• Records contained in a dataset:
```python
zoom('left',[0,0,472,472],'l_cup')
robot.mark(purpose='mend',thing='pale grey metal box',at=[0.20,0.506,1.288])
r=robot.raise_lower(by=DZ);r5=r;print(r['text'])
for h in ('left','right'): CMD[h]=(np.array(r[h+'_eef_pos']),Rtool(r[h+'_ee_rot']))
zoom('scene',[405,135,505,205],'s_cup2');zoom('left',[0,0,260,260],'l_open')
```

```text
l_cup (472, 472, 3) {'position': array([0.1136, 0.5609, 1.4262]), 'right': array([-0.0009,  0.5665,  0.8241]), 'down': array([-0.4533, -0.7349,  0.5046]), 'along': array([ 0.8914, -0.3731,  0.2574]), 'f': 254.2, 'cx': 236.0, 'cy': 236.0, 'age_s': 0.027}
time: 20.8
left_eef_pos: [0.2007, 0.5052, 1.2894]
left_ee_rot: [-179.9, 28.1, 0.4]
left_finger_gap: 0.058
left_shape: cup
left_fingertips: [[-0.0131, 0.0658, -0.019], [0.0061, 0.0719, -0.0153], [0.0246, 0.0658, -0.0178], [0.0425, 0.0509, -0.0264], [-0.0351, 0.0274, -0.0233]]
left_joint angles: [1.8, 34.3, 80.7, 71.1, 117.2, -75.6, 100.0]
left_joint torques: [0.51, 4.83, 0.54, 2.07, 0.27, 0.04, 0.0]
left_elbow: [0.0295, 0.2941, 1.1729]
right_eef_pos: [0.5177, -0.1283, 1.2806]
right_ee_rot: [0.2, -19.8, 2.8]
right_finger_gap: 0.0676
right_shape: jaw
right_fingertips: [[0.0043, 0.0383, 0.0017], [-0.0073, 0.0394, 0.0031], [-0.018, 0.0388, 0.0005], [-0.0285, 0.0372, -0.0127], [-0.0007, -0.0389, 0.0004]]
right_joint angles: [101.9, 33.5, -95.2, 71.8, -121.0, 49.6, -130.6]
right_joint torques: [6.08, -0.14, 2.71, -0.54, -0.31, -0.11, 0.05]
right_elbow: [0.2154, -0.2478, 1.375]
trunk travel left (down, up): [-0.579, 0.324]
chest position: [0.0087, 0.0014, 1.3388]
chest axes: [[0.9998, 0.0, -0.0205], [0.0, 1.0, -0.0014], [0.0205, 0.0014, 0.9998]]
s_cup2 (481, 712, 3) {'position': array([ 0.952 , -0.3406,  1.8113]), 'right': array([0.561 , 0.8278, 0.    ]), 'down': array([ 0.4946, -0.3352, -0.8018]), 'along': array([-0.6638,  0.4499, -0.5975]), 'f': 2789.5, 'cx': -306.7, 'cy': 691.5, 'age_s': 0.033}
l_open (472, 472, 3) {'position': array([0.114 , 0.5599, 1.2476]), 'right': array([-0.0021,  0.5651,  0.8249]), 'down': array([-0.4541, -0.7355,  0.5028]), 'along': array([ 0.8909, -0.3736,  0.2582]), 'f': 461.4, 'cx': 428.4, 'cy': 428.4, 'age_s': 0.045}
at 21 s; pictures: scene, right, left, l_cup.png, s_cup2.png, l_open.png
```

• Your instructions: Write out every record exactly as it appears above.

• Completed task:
```python
zoom('left',[0,0,472,472],'l_cup')
robot.mark(purpose='mend',thing='pale grey metal box',at=[0.20,0.506,1.288])
r=robot.raise_lower(by=DZ);r5=r;print(r['text'])
for h in ('left','right'): CMD[h]=(np.array(r[h+'_eef_pos']),Rtool(r[h+'_ee_rot']))
zoom('scene',[405,135,505,205],'s_cup2');zoom('left',[0,0,260,260],'l_open')
```

```text
l_cup (472, 472, 3) {'position': array([0.1136, 0.5609, 1.4262]), 'right': array([-0.0009,  0.5665,  0.8241]), 'down': array([-0.4533, -0.7349,  0.5046]), 'along': array([ 0.8914, -0.3731,  0.2574]), 'f': 254.2, 'cx': 236.0, 'cy': 236.0, 'age_s': 0.027}
time: 20.8
left_eef_pos: [0.2007, 0.5052, 1.2894]
left_ee_rot: [-179.9, 28.1, 0.4]
left_finger_gap: 0.058
left_shape: cup
left_fingertips: [[-0.0131, 0.0658, -0.019], [0.0061, 0.0719, -0.0153], [0.0246, 0.0658, -0.0178], [0.0425, 0.0509, -0.0264], [-0.0351, 0.0274, -0.0233]]
left_joint angles: [1.8, 34.3, 80.7, 71.1, 117.2, -75.6, 100.0]
left_joint torques: [0.51, 4.83, 0.54, 2.07, 0.27, 0.04, 0.0]
left_elbow: [0.0295, 0.2941, 1.1729]
right_eef_pos: [0.5177, -0.1283, 1.2806]
right_ee_rot: [0.2, -19.8, 2.8]
right_finger_gap: 0.0676
right_shape: jaw
right_fingertips: [[0.0043, 0.0383, 0.0017], [-0.0073, 0.0394, 0.0031], [-0.018, 0.0388, 0.0005], [-0.0285, 0.0372, -0.0127], [-0.0007, -0.0389, 0.0004]]
right_joint angles: [101.9, 33.5, -95.2, 71.8, -121.0, 49.6, -130.6]
right_joint torques: [6.08, -0.14, 2.71, -0.54, -0.31, -0.11, 0.05]
right_elbow: [0.2154, -0.2478, 1.375]
trunk travel left (down, up): [-0.579, 0.324]
chest position: [0.0087, 0.0014, 1.3388]
chest axes: [[0.9998, 0.0, -0.0205], [0.0, 1.0, -0.0014], [0.0205, 0.0014, 0.9998]]
s_cup2 (481, 712, 3) {'position': array([ 0.952 , -0.3406,  1.8113]), 'right': array([0.561 , 0.8278, 0.    ]), 'down': array([ 0.4946, -0.3352, -0.8018]), 'along': array([-0.6638,  0.4499, -0.5975]), 'f': 2789.5, 'cx': -306.7, 'cy': 691.5, 'age_s': 0.033}
l_open (472, 472, 3) {'position': array([0.114 , 0.5599, 1.2476]), 'right': array([-0.0021,  0.5651,  0.8249]), 'down': array([-0.4541, -0.7355,  0.5028]), 'along': array([ 0.8909, -0.3736,  0.2582]), 'f': 461.4, 'cx': 428.4, 'cy': 428.4, 'age_s': 0.045}
at 21 s; pictures: scene, right, left, l_cup.png, s_cup2.png, l_open.png
```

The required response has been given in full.